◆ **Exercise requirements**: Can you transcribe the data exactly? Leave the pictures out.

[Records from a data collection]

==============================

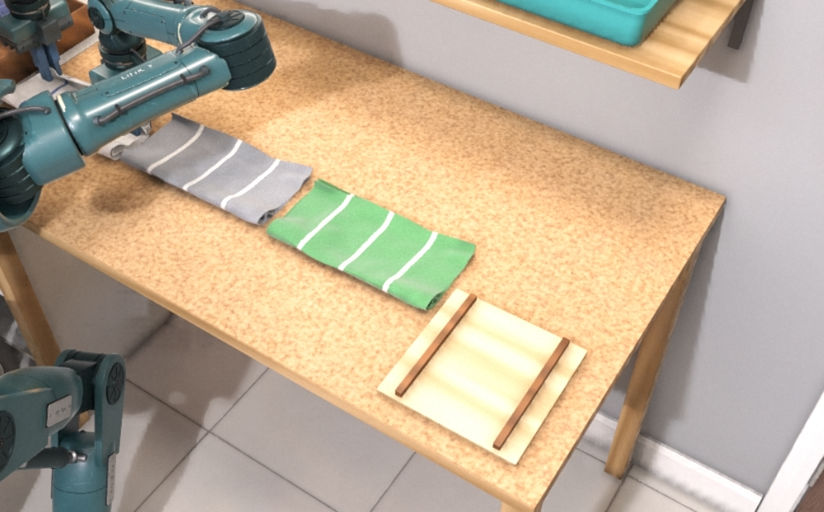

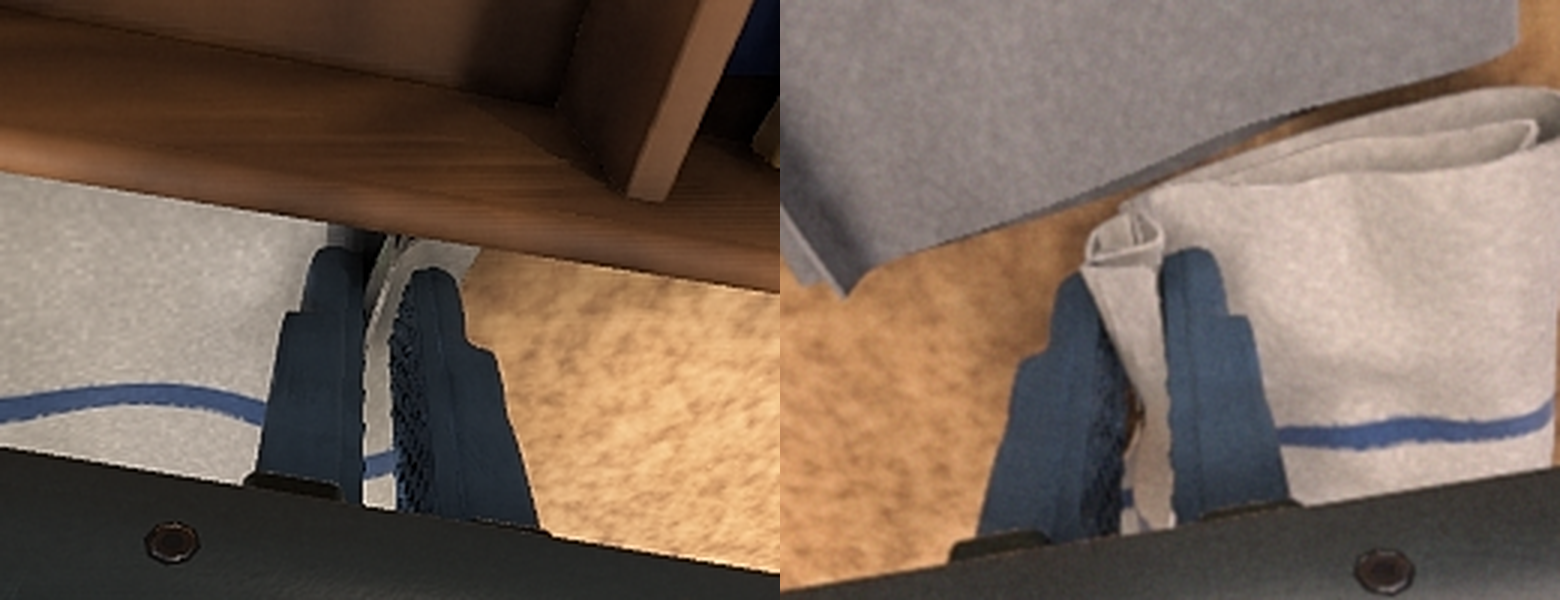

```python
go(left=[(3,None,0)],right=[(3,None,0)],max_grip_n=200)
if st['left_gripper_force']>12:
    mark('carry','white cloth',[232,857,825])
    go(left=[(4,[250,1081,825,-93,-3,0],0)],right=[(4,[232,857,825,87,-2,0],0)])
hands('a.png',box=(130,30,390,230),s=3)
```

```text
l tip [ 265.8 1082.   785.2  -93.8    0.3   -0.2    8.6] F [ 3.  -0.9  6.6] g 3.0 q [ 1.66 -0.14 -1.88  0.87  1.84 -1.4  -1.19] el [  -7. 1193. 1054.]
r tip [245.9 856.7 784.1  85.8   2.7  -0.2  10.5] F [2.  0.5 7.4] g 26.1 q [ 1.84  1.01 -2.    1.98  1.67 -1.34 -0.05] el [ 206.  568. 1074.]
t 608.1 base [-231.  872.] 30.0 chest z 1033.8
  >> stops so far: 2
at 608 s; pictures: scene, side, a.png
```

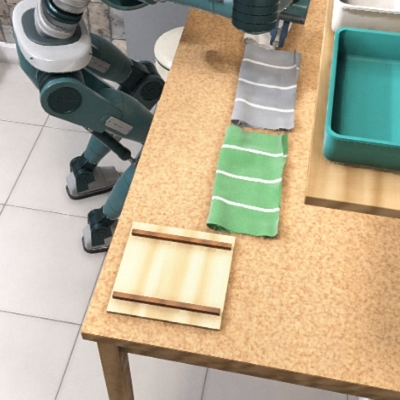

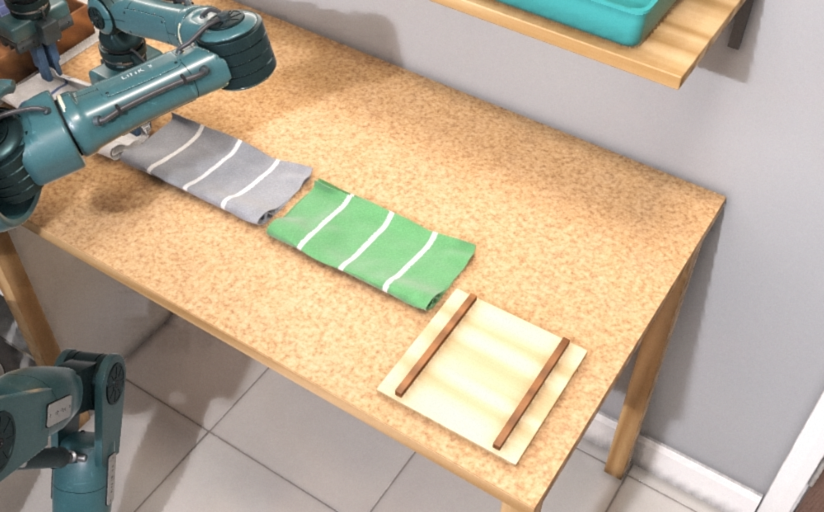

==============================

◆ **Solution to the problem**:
```python
go(left=[(3,None,0)],right=[(3,None,0)],max_grip_n=200)
if st['left_gripper_force']>12:
    mark('carry','white cloth',[232,857,825])
    go(left=[(4,[250,1081,825,-93,-3,0],0)],right=[(4,[232,857,825,87,-2,0],0)])
hands('a.png',box=(130,30,390,230),s=3)
```

```text
l tip [ 265.8 1082.   785.2  -93.8    0.3   -0.2    8.6] F [ 3.  -0.9  6.6] g 3.0 q [ 1.66 -0.14 -1.88  0.87  1.84 -1.4  -1.19] el [  -7. 1193. 1054.]
r tip [245.9 856.7 784.1  85.8   2.7  -0.2  10.5] F [2.  0.5 7.4] g 26.1 q [ 1.84  1.01 -2.    1.98  1.67 -1.34 -0.05] el [ 206.  568. 1074.]
t 608.1 base [-231.  872.] 30.0 chest z 1033.8
  >> stops so far: 2
at 608 s; pictures: scene, side, a.png
```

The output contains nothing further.